Finding **angel investors in Ghana** means identifying high-net-worth individuals who write GHS 50,000 to GHS 500,000 (~USD 4,500–45,000 at April 2026 rates) cheques into pre-seed and seed-stage startups, often in exchange for 5–15% equity and a board observer seat. Unlike accelerators that batch-process cohorts or VCs that deploy pooled institutional capital, angels invest personal money and tend to move faster, close smaller rounds, and offer hands-on mentorship rooted in their own exits or operating experience.
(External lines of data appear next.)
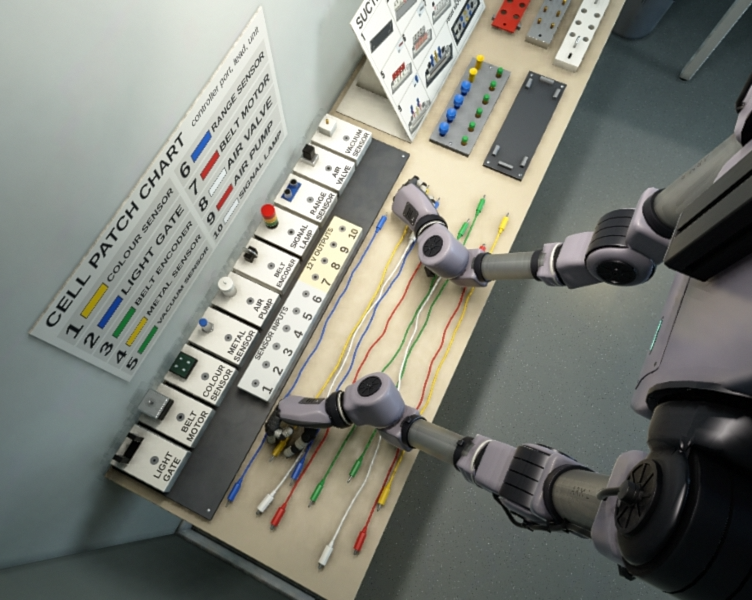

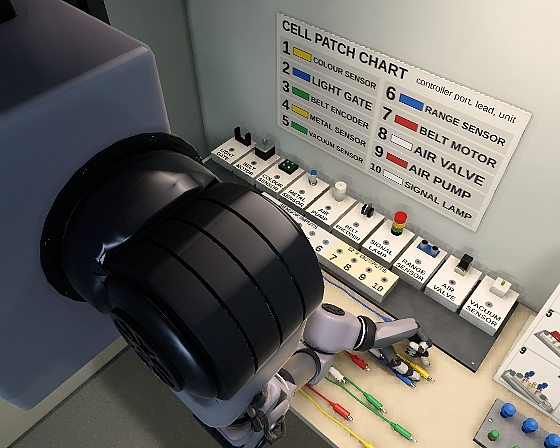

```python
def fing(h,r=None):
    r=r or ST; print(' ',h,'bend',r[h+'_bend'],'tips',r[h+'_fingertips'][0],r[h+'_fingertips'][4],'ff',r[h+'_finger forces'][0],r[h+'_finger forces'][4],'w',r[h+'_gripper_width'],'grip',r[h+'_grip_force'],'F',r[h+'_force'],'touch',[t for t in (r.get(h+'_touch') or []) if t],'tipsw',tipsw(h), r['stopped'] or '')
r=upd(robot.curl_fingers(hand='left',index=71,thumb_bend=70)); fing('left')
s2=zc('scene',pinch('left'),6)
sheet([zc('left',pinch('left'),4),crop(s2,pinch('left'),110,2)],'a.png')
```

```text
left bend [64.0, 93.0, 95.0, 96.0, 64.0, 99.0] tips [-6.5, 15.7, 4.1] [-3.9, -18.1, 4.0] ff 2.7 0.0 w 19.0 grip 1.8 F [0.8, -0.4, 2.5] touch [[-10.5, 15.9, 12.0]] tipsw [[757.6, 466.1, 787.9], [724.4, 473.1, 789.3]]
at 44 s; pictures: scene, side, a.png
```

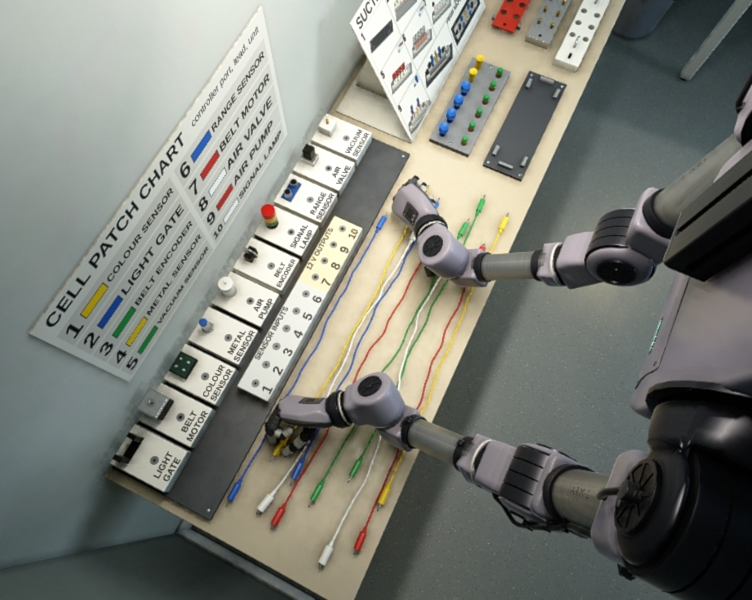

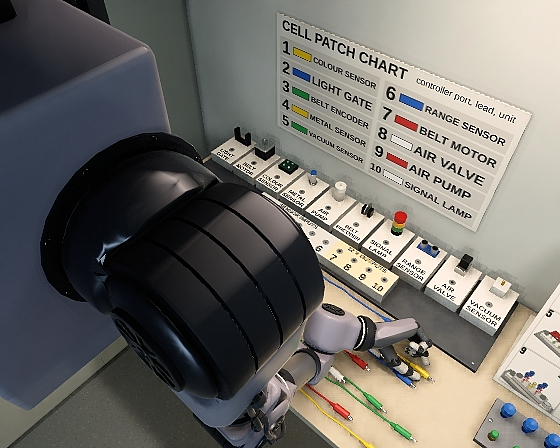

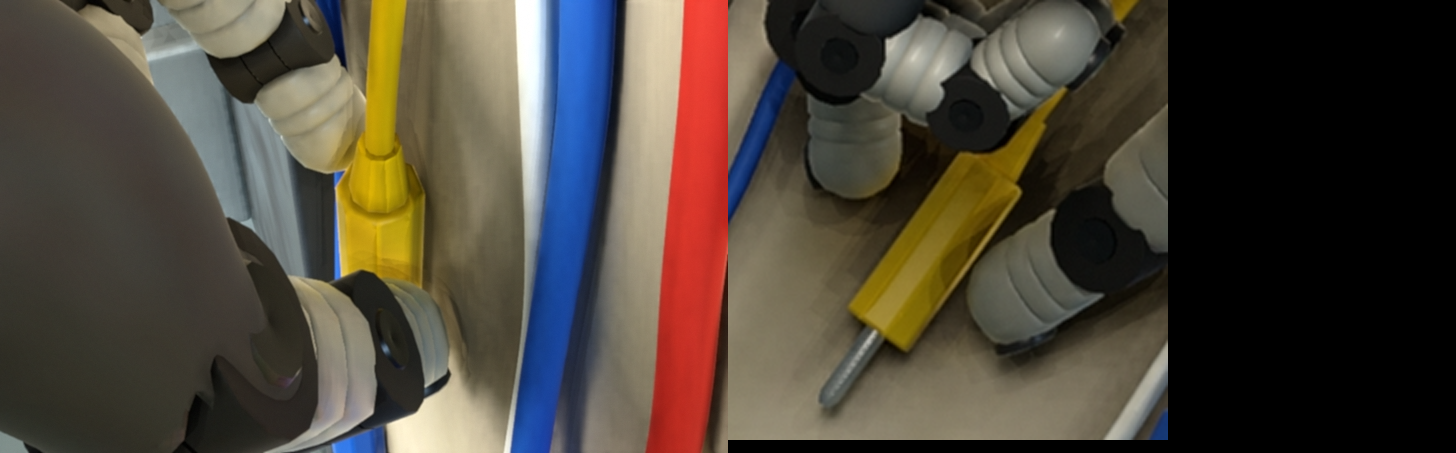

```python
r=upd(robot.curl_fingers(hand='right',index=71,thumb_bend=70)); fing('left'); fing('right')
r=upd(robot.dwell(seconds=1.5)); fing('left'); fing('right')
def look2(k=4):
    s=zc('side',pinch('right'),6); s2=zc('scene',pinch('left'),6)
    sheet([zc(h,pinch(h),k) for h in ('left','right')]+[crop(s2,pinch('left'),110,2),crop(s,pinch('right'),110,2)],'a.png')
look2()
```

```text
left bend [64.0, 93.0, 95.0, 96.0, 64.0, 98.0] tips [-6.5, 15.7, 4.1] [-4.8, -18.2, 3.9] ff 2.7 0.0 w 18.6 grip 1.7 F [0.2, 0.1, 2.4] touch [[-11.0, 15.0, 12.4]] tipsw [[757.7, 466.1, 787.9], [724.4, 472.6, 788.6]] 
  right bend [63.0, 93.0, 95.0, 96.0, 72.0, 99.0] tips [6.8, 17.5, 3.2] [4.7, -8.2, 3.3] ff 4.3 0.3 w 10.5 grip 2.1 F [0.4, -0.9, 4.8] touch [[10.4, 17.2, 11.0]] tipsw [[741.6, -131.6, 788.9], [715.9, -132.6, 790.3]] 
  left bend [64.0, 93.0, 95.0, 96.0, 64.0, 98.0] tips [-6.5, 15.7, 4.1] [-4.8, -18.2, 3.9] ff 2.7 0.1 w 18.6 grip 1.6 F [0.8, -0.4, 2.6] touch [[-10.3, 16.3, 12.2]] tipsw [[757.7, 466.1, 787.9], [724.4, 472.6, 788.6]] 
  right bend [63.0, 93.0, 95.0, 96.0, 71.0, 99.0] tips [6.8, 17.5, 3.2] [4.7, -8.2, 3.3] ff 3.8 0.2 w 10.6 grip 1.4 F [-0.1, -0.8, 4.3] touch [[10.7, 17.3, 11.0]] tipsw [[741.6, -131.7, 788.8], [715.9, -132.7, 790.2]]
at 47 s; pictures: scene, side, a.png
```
This guide names 12 active angel investors backing Ghanaian founders as of April 2026, maps their sector preferences and ticket sizes, and explains how to get a warm introduction without cold-emailing into the void.
Table of Contents
- TL;DR
- Who Qualifies as an Angel Investor
- 12 Active Angel Investors in Ghana (April 2026)
- 1. Kojo Boakye
- 2. Ama Marfo
- 3. Kwame Owusu-Ankomah
- 4. Nana Asante
- 5. Yaw Ampofo
- 6. Akua Serwaa Bonsu
- 7. Kofi Genfi
- 8. Esi Cleland
- 9. Samuel Aboagye
- 10. Abena Amoah
- 11. Mawuli Tse
- 12. Kwesi Atta-Krah
- How Angels Source Deals in Ghana
- Typical Deal Terms
- How to Approach an Angel Investor
- Step 1: Research their portfolio
- Step 2: Get a warm intro
- Step 3: Send a one-pager, not a deck
- Step 4: Lead with traction
- Step 5: Name your lead (or say you're building one)
- Step 6: Close fast
- Ghana-Specific Considerations
- Why Angels Matter More Than VCs at Pre-Seed
- Common Mistakes That Kill Angel Deals
- The Ghana Angel Investor Network (Informal)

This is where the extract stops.